Hitradio Ö3
- Austria;
- Broadcast area: Austria Italy (South Tyrol)
- Frequencies: FM: 87.9 – 103.9 MHz, DVB-S, DVB-C, Internet, DAB+ (South Tyrol only)
- RDS: OE 3

Programming
- Language: German
- Format: Adult contemporary, news, entertainment

Ownership
- Owner: ORF
- Sister stations: Ö1, FM4

History
- First air date: 1 October 1967; 58 years ago

Technical information
- Licensing authority: RTR
- ERP: >750 kW (combined)

Links
- Webcast: Web Stream
- Website: oe3.orf.at

= Hitradio Ö3 =

Hitradio Ö3 is one of the nationwide radio stations of Austria's public broadcaster ORF. The format focuses, since a reform in the late 1990s almost exclusively, on contemporary hit radio, specialising in pop music and chart hits from the 1980s to the present.
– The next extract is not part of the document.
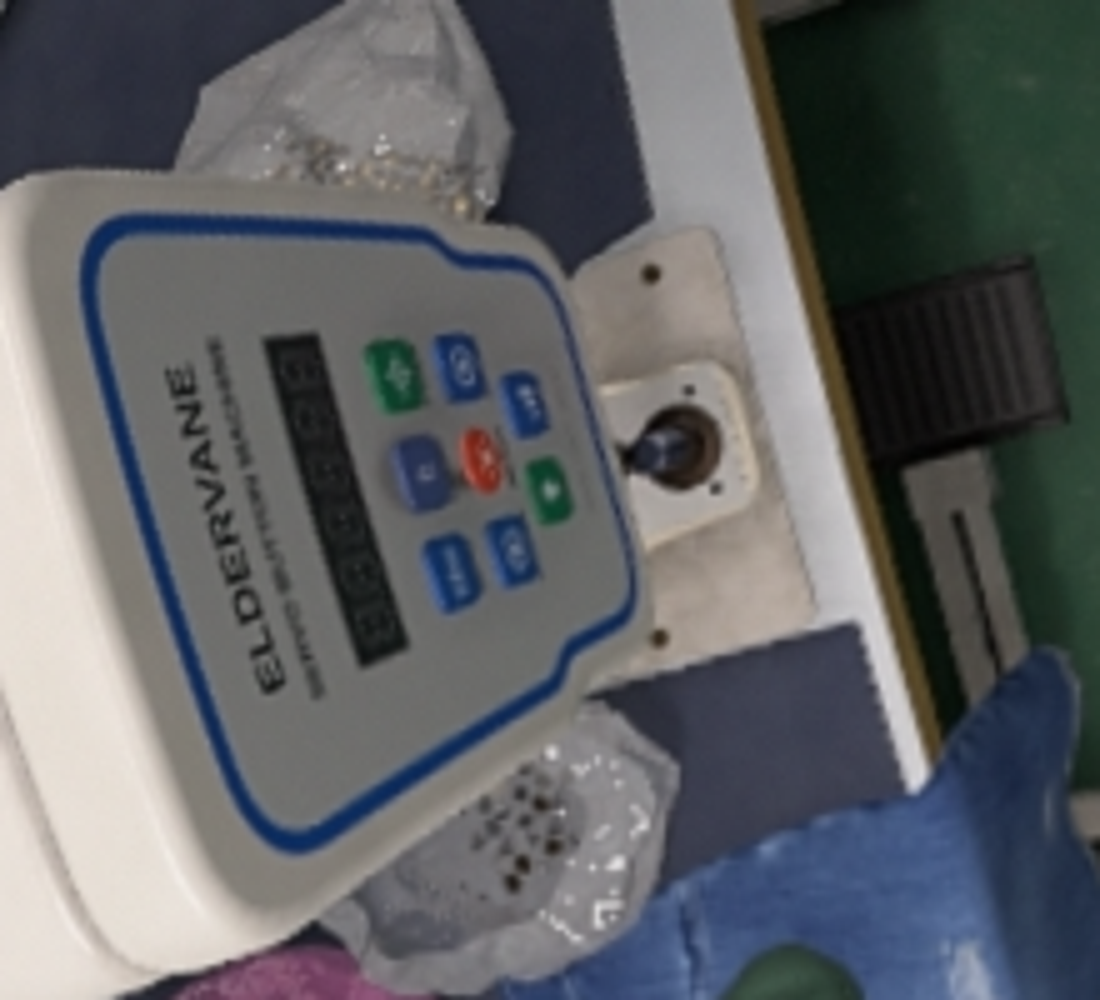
Ö3 has by far the biggest audience share (averaging 31%) of all Austrian radio stations.

==History==
The station was launched by the ORF broadcaster on 1 October 1967 to a new numbered system, together with the classical music station Österreich 1 and the local radios of the Ö2 group, following a 1964 national referendum against the alignment of the public broadcasting service on the Austrian political Proporz system. The journalist and radio host Ernst Grissemann was commissioned to build up an entertainment station; he was supported by Frank Elstner, who had worked for Radio Luxembourg, and André Heller presenting the Musicbox avant-garde music journal. Grissemann served as programme director until 1979, known as "Mister Ö3".

A 24-hour programme was introduced in 1977, including hourly news broadcasts, weather forecasts, and traffic news in co-operation with the public ASFiNAG transport company. In the 1980s the popular Ö3-Wecker morning show was also aired by the German Sender Freies Berlin broadcaster.

Unlike the present-day format radio programme, the Ö3 schedules initially comprised alternative genres and many specialist music shows, with radio hosts like satirists Gerhard Bronner and Stermann & Grissemann, singer-songwriter Ludwig Hirsch or theatre director Axel Corti. While Schlager music was proscribed, the station played a vital role in promoting German-language Austropop tunes. Since a reorganization of ORF's radio channels in 1996, shortly before the introduction in Austria of private commercial radio, alternative programmes have been moved to Ö1 or the newly established FM4 young-adult radio station.

==Operation==
Since 1997, Ö3 has broadcast from a large office floor in the Heiligenstadt district of Vienna. Transmissions include the survey of the Austrian record charts, since 1967 presented by the weekly Austria Top 40 programme. Current renowned presenters include Andi Knoll, Katharina Bellowitsch and Philipp Hansa. Band contests like Ö3-Soundcheck promoted the career of Austrian music groups such as SheSays, Luttenberger*Klug, Mondscheiner, and Excuse Me Moses. The station participates in the annual Donauinselfest music festival, the Licht ins Dunkel telethon and co-operates with the Austrian Red Cross.

Ö3 On-Screen-Design 2008

The station also broadcasts via satellite television, with a display showing the previous, current and upcoming tracks, the time and other information such as traffic reports. The station's website provides latest reports and information, record charts, a studio webcam, streaming audio, and a daily playlist reaching back to 2009. Several broadcasts are available as podcasts.

Ö3 was for a long time the only ORF station permitted to broadcast commercials, and it remains the station with the largest reach and amount of advertising time per day, more than all private radio stations together. For this reason it is often called "ORF's cash cow".